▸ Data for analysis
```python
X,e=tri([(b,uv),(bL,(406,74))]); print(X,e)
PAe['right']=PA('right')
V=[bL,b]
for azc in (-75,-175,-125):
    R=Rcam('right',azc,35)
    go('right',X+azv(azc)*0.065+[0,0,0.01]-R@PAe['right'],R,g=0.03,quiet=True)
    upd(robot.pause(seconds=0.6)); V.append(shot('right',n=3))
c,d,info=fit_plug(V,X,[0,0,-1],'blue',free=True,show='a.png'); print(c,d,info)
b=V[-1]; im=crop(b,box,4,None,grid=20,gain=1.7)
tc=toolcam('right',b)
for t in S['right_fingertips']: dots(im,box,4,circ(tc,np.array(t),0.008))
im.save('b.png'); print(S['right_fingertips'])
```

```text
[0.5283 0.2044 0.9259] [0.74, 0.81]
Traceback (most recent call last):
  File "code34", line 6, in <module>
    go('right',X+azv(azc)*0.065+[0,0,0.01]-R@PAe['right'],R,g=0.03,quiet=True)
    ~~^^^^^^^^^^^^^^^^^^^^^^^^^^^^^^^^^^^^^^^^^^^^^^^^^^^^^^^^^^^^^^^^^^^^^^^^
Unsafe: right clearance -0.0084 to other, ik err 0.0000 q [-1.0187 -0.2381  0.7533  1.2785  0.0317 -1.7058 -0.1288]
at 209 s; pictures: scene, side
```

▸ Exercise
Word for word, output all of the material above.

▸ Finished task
```python
X,e=tri([(b,uv),(bL,(406,74))]); print(X,e)
PAe['right']=PA('right')
V=[bL,b]
for azc in (-75,-175,-125):
    R=Rcam('right',azc,35)
    go('right',X+azv(azc)*0.065+[0,0,0.01]-R@PAe['right'],R,g=0.03,quiet=True)
    upd(robot.pause(seconds=0.6)); V.append(shot('right',n=3))
c,d,info=fit_plug(V,X,[0,0,-1],'blue',free=True,show='a.png'); print(c,d,info)
b=V[-1]; im=crop(b,box,4,None,grid=20,gain=1.7)
tc=toolcam('right',b)
for t in S['right_fingertips']: dots(im,box,4,circ(tc,np.array(t),0.008))
im.save('b.png'); print(S['right_fingertips'])
```

```text
[0.5283 0.2044 0.9259] [0.74, 0.81]
Traceback (most recent call last):
  File "code34", line 6, in <module>
    go('right',X+azv(azc)*0.065+[0,0,0.01]-R@PAe['right'],R,g=0.03,quiet=True)
    ~~^^^^^^^^^^^^^^^^^^^^^^^^^^^^^^^^^^^^^^^^^^^^^^^^^^^^^^^^^^^^^^^^^^^^^^^^
Unsafe: right clearance -0.0084 to other, ik err 0.0000 q [-1.0187 -0.2381  0.7533  1.2785  0.0317 -1.7058 -0.1288]
at 209 s; pictures: scene, side
```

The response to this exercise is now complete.